Big win for banks against sureties in context of business rescue
The question was tested in the courts quite early on in the business rescue regime, with varying and conflicting views expressed by judges, but on 1 December 2014, the Supreme Court of Appeal (SCA) delivered what should be the final word on the matter (unless a constitutional challenge is launched). The judgment, New Port Finance Company (Pty) Ltd and others v Mostert and others, will have far-reaching consequences in the banking and finance arena and should provide a great deal of comfort to lenders.
In New Port, a company and a natural person (a director of one of the borrowers) signed as sureties for the debts of two borrower companies. Those borrower companies became financially distressed, were placed in liquidation but then taken out of liquidation and placed in business rescue by the court under section 130(1) of the Companies Act. Business rescue plans were ultimately adopted in respect of the borrower companies which plans provided for the restructuring of the borrower companies' debts.
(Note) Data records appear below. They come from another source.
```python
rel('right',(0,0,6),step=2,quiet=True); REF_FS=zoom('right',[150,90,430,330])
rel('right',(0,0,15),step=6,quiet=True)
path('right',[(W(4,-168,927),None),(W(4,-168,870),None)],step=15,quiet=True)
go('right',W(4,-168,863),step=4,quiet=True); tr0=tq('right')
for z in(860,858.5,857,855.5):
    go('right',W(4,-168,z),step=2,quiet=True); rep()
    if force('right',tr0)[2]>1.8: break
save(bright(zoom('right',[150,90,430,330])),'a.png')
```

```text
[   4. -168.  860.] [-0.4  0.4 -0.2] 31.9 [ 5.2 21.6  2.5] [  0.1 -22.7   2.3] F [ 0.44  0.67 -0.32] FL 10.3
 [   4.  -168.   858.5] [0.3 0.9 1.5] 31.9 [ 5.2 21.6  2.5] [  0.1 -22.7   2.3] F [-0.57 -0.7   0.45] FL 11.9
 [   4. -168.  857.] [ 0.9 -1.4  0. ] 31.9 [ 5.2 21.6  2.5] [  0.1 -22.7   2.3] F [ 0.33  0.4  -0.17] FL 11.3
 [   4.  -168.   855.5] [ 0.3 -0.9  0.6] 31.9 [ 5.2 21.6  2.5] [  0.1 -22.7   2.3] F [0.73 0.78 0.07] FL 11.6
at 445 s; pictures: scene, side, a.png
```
Lenders could not pursue the sureties
An argument was raised on behalf of the sureties that because the business rescue plan allegedly had the effect of altering or compromising the underlying principal debt, the lenders could not pursue the sureties or enforce their claims against them until the business rescue process had run its course.
In this regard reliance was placed on the recent Western Cape High Court case of Tuning Fork (Pty) Ltd t/a Balanced Audio v Greeff and another where it was held that the adoption of a business rescue plan has, as a point of departure and absent a very specific clause in the deed of suretyship or business rescue plan preserving the lender's right to pursue the surety for the full original amount of the debt, the potential consequence that the claim against the surety may be similarly compromised or reduced.
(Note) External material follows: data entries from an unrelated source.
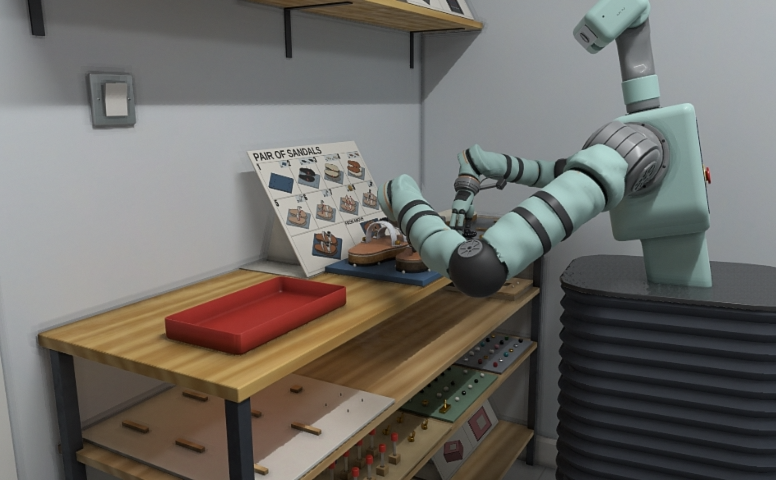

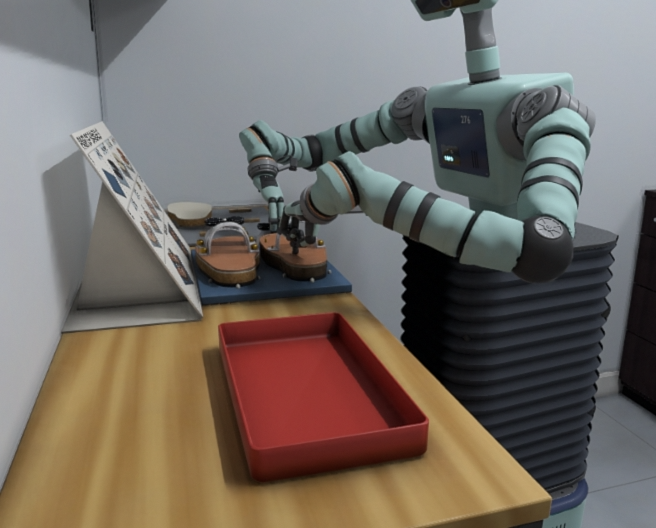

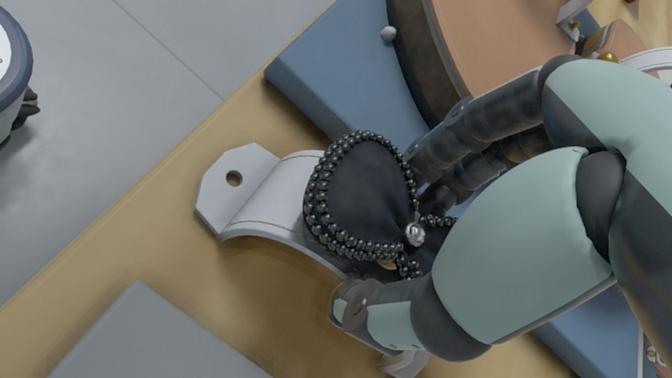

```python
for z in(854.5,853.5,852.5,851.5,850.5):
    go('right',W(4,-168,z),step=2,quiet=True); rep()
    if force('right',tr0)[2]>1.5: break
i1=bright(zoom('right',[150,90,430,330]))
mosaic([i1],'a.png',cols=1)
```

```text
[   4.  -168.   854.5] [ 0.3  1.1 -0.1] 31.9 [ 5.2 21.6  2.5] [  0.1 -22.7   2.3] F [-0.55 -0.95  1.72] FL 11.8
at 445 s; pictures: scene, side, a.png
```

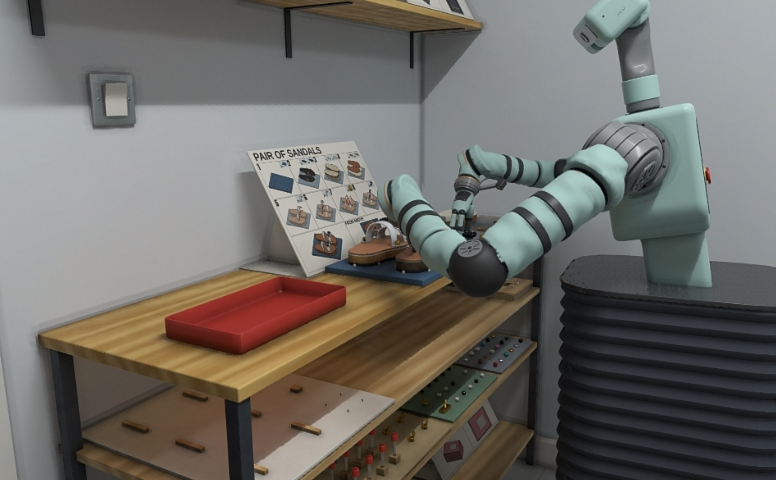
The SCA in New Port however adopted a strikingly more creditor-friendly interpretation of the business rescue provisions. In the first place, the deeds of suretyship in this case contained the very standard clauses one finds which deal with the eventuality of the principal debtor compromising or otherwise re-arranging its debts generally with its creditors.
Within SCA ambit
The SCA held that these clauses undoubtedly bring business rescue within their ambit and cater for such eventuality, such that the adoption of a business rescue plan would not prejudice the lender's (full) claims against the sureties on a joint and several basis. This in itself is a big decision in favour of creditors, and the SCA's stance on this aspect should give comfort to the many creditors in South Africa who have that standard wording, or similar wording along those lines, as terms in their deeds of suretyship.
However, the SCA went even further and suggested (but without deciding) that even in the absence of such wording, the creditor's rights against sureties are not affected by the adoption of a business rescue plan. The finding in New Port confirms that creditors' claims against sureties are not affected by a business rescue plan entered into with a principal debtor unless specific wording to that effect is contained in the plan itself.
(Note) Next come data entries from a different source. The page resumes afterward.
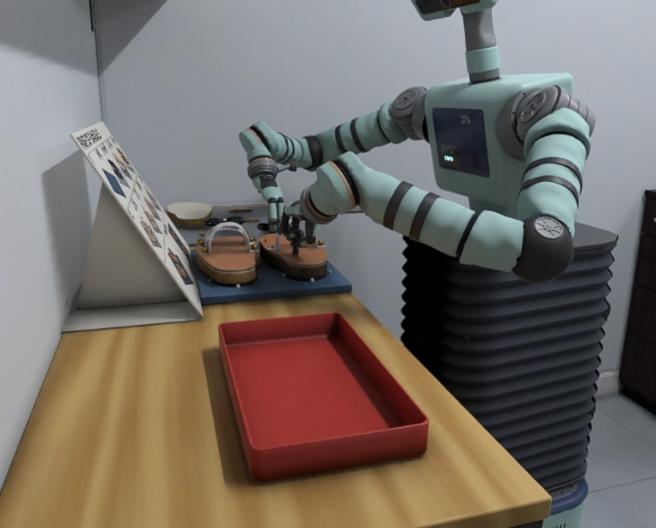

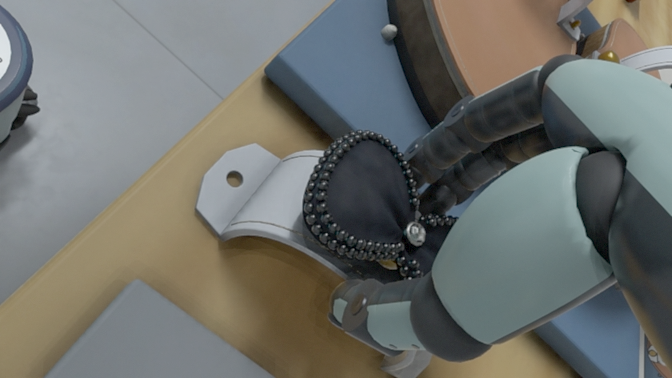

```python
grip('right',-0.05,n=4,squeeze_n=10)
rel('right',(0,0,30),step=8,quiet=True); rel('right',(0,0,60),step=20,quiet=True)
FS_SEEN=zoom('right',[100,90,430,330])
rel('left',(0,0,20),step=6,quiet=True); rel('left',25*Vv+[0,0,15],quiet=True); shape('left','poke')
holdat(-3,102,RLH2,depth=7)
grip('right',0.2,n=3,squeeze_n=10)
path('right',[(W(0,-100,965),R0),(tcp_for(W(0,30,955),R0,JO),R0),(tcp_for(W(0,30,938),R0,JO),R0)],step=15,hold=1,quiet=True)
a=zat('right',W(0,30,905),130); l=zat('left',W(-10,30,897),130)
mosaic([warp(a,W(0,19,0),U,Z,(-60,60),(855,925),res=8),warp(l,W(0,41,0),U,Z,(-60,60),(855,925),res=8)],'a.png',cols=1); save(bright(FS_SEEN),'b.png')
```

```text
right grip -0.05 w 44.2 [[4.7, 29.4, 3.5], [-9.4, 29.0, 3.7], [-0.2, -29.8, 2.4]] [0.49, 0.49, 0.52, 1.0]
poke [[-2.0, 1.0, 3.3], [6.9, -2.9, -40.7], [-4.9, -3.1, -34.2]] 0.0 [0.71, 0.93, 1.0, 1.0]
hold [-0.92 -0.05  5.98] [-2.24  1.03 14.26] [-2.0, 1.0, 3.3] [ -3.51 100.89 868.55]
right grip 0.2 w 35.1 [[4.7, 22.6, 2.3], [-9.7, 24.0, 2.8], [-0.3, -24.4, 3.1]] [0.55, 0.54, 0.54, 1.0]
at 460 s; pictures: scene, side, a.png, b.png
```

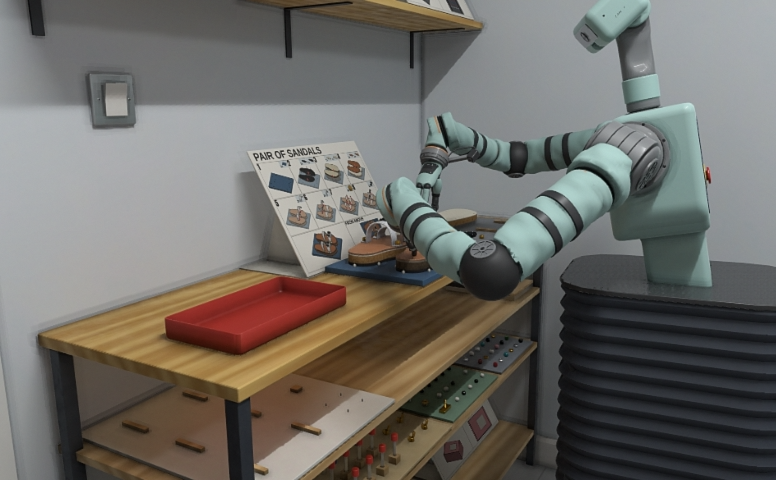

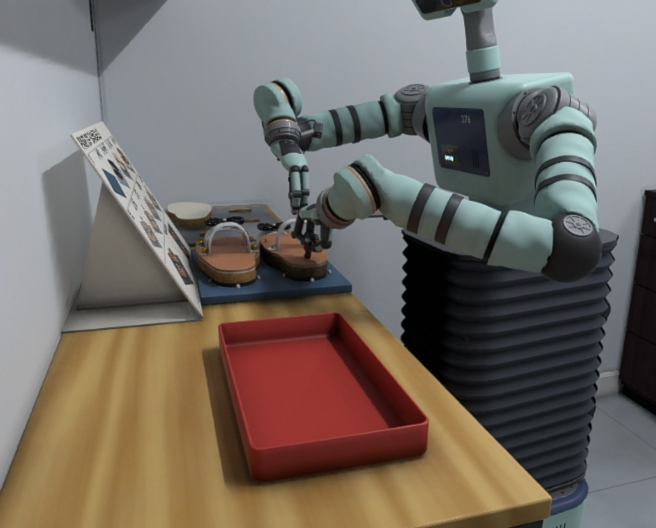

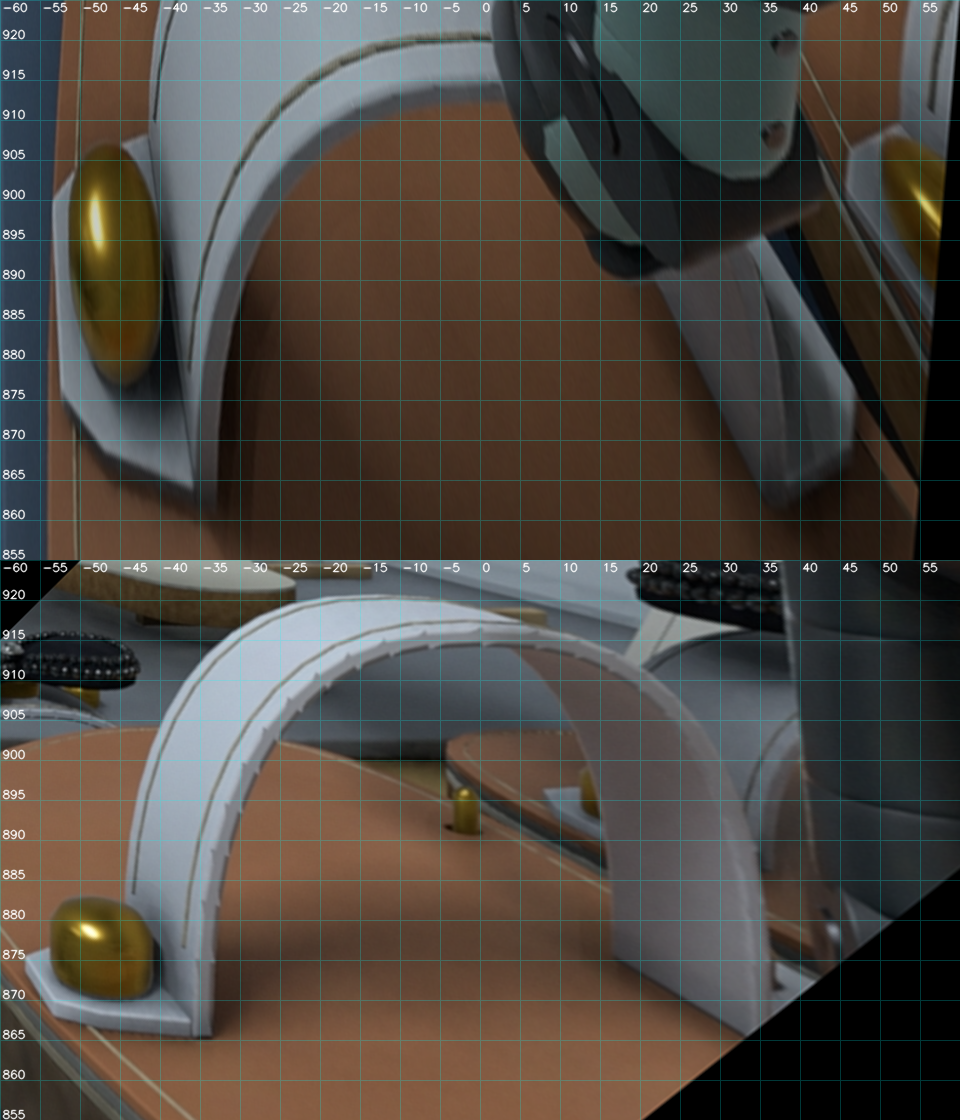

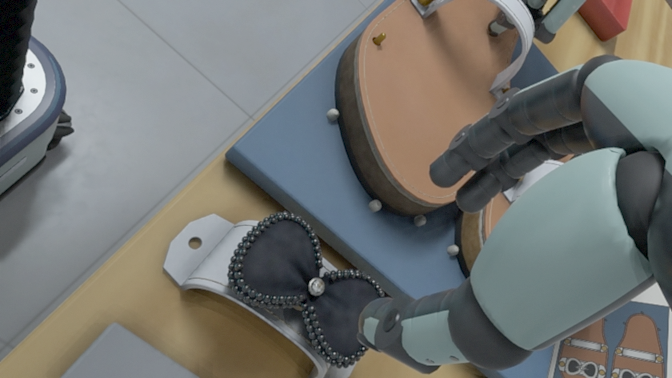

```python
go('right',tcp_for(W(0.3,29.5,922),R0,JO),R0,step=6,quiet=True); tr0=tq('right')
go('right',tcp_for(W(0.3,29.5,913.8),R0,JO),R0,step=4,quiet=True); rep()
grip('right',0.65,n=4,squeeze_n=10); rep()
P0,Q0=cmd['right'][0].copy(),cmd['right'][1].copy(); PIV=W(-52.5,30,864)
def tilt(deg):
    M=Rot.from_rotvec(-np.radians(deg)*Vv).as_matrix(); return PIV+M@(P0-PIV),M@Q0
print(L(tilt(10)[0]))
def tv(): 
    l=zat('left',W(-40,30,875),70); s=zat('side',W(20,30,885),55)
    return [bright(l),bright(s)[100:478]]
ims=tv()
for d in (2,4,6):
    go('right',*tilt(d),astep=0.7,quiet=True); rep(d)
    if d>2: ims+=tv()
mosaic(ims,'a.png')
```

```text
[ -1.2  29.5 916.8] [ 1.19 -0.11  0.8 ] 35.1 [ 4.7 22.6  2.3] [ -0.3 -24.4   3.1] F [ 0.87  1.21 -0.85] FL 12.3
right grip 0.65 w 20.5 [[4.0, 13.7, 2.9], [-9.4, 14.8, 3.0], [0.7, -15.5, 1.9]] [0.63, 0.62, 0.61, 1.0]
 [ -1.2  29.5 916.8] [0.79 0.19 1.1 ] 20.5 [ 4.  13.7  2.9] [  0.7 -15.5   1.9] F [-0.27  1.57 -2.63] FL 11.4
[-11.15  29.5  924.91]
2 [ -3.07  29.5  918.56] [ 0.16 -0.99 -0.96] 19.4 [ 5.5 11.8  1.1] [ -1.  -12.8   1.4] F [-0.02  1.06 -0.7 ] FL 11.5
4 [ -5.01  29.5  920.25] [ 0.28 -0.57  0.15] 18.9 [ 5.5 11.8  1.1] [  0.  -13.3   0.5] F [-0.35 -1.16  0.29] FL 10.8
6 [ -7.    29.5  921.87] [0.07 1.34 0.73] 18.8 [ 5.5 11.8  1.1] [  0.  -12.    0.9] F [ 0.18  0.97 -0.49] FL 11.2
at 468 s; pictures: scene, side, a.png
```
The New Port judgment represents one of the most important and far-reaching decisions to date under the new business rescue regime, a regime which is being tested and interpreted on a regular basis by the High Court. It is still recommended that deeds of suretyship contain express clauses fully preserving the creditor's rights in instances where the borrower company generally compromises its debts (such as business rescue), as the New Port judgment at the very least solidifies that such a clause will preserve the creditor's rights to pursue the surety for the full debt.